If Americans ate just one more serving of fruits or vegetables per day, we would save more than 30,000 lives and $5 billion in medical costs each year. 

Something strange is happening in America around food. We now know from science that many of our most debilitating health problems — from heart disease to diabetes — are caused by the food we put into our bodies. Yet as a nation we seem powerless to do anything about it. We hear prescriptions that we should exercise more, but is a lack of exercise really what’s making us sick and tired?

Shawn Lawrence Otto

Americans eat far too few fruits and vegetables, and far too much sugar, salt and other commodity ingredients that are not particularly healthy for people to eat, but are hidden in foods filling the grocery-store aisles. These ingredients can have profound impacts on our health and well-being.

A recent report from the Union of Concerned Scientists calculated that the medical cost of treating just one of these diet-driven killers — heart disease and stroke — was as much as $94 billion in 2010, and was expected to triple by 2030. Clearly, the economics of our national food policy — which heavily subsidizes ingredients that go into processed food — are becoming untenable.

People need access to good food

Andrew Rosenberg

Science is pointing toward a solution for Americans to reverse this problem and live longer, healthier, more satisfying and more productive lives, but to do that we need ready, normal, commodity-like access to the kinds of foods that will help achieve this goal.
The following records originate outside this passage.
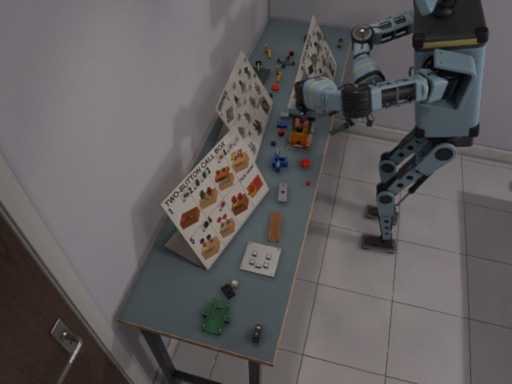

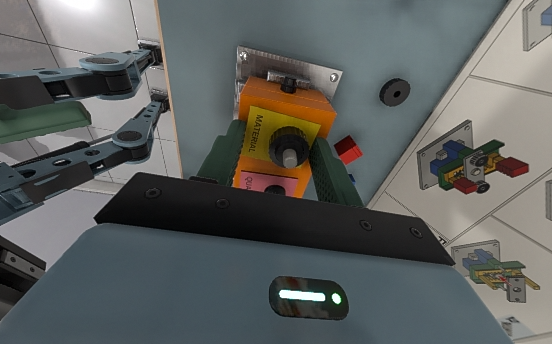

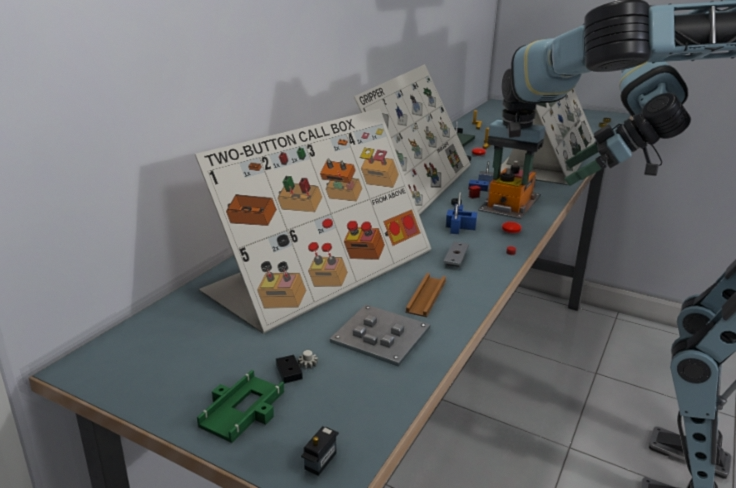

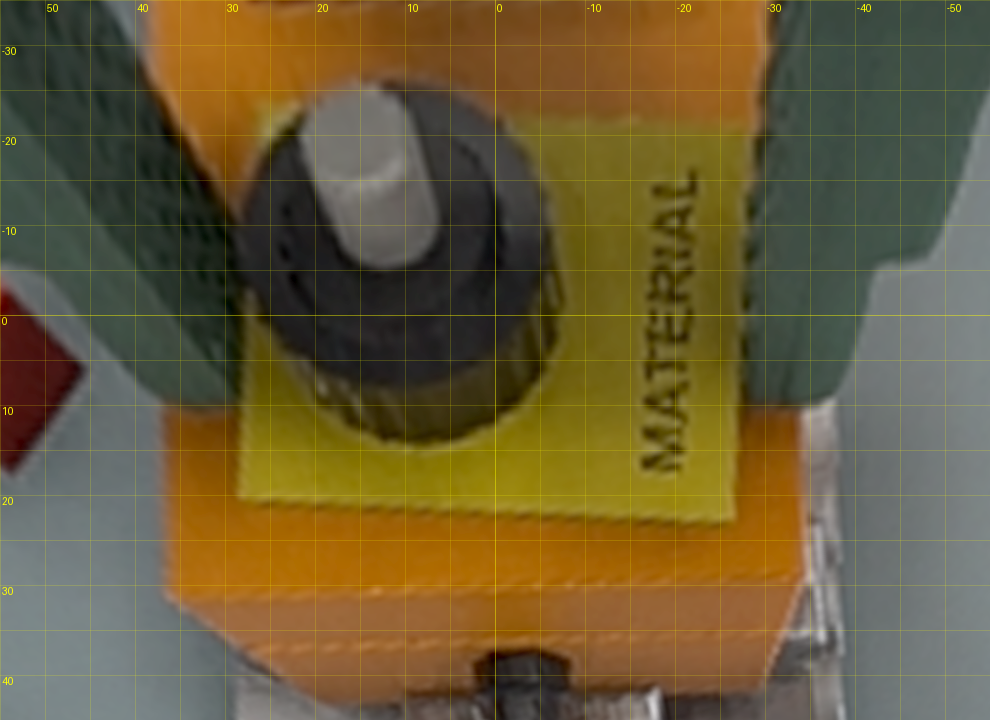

For example, if Americans ate just one more serving of fruits or vegetables per day, we would save more than 30,000 lives and $5 billion in medical costs each year

So why is it that our federal food policy isn’t taking that science into account and encouraging farmers and the food industry to foster a system that makes better food more plentiful and promotes healthier eating, instead of making us sick with processed foods? The answers are as old as lobbying itself.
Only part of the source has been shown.